Reactions from Catholics were either privately supportive, encouraging this movement toward the church, or attacking those who "ape the true faith." I imagine the knowledgeable among the latter Catholics remembered the high churchmen's original intent, a rival true church still Protestant. (The English Church as the only lawful church in the realm, and some high-church Episcopalians believed the same in America; "the Roman Church" being "the Italian Mission to the Irish.") The former included Cardinal Mercier and the informal Malines Conversations in the 1920s at Anglo-Catholicism's height. (I guess Viscount Halifax was an Anglo-Papalist.) For naught because the A-Cs never spoke officially for Anglicanism nor for all Anglicans, many of whom are liberals/Modernists or Evangelicals.

You had the confusing situation when I was born into the Anglican scene. A-Cs had high-churched Episcopalianism in enough places that you could learn or infer a kind of pre-Vatican II Catholic spirituality from it. Vatican II had both the effect of encouraging would-be Catholics thanks to then very fashionable ecumenism, which was also why some Episcopalians who weren't really A-C outwardly high-churched themselves ("high church" originally referred to a high view of church authority, not high ceremonial), AND protestantizing/low-churching Catholics throughout the Western world so, thanks to Episcopal semi-congregationalism, Anglo-Catholic parishes sometimes remained conservative and pre-Vatican II vs. the local Catholic liberals/Modernists. Yet one could grab onto the hope that thanks to ecumenism, if we weren't already Catholics (which a number of Anglicans believed), we were on our way home to the church.

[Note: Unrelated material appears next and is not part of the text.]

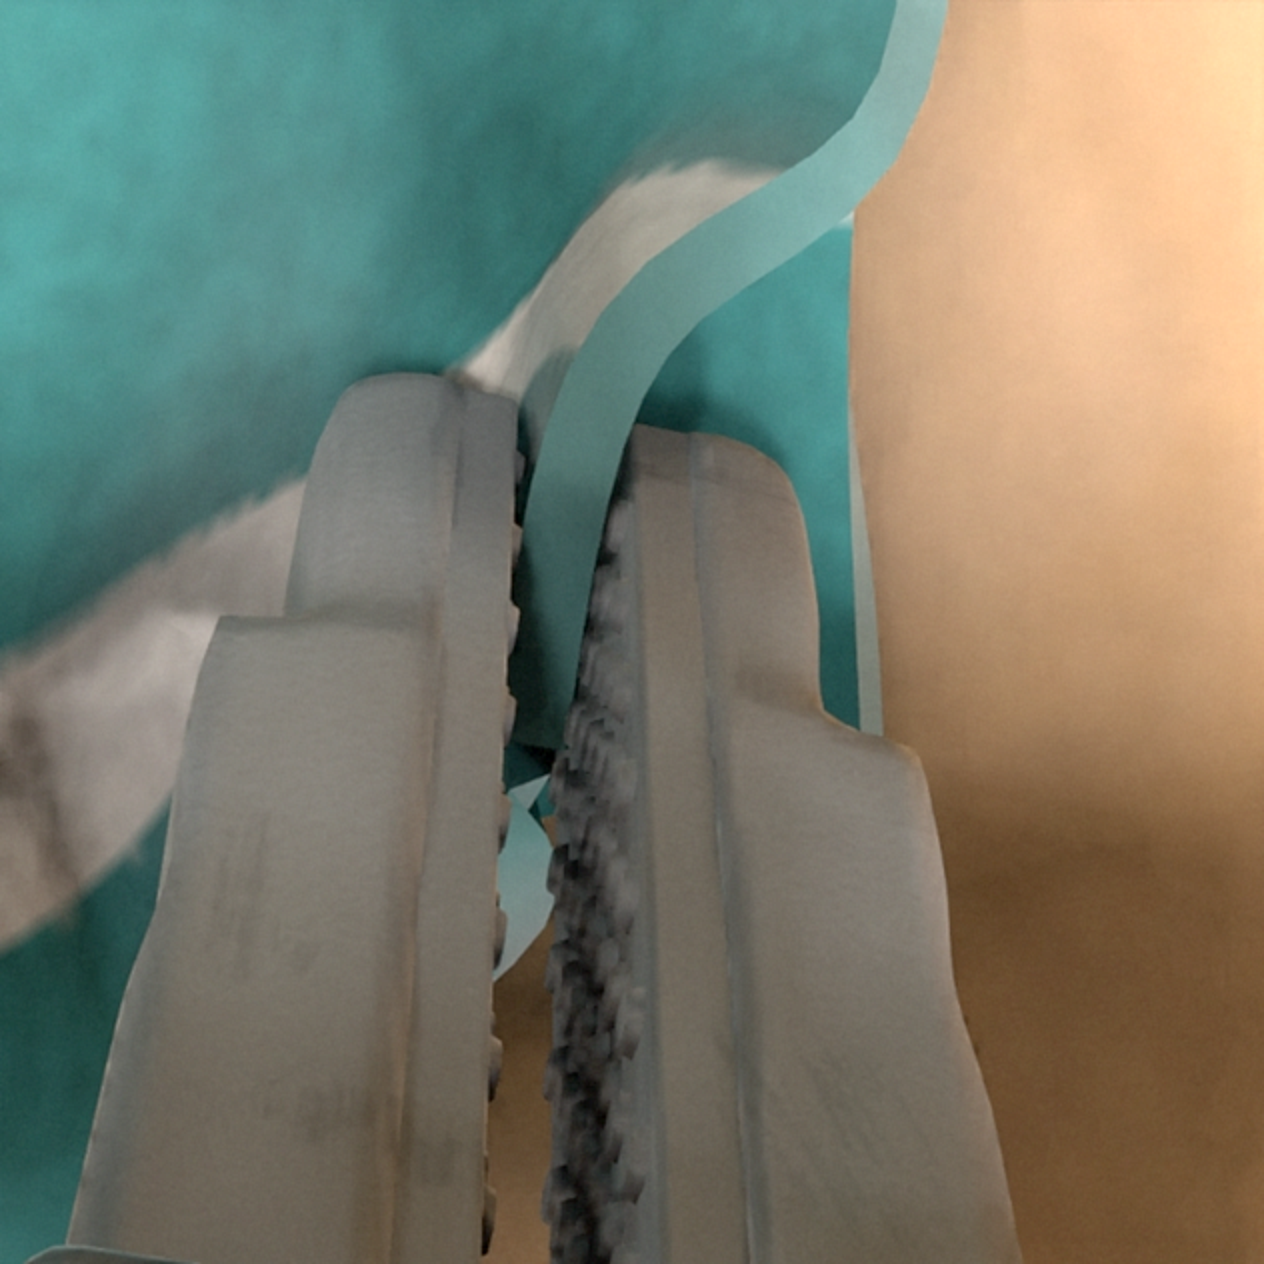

Of course Articles XIX and XXI gave away the ending centuries ago so history went in another direction from what we imagined.

3 comments:

  1. A big chunk of AC life is predicated on the false hope that the Pope will wake up one morning, see the light of day, and recognize Anglicans as part of the One True Church. All we have to do is to get rid of women clergy and say enough harsh things about the Articles of Religion and we're in like Flynn. My own view is much simpler: we're not much different than Lutherans and Presbyterians. For those whom that doesn't suit, RCIA classes are starting to form now.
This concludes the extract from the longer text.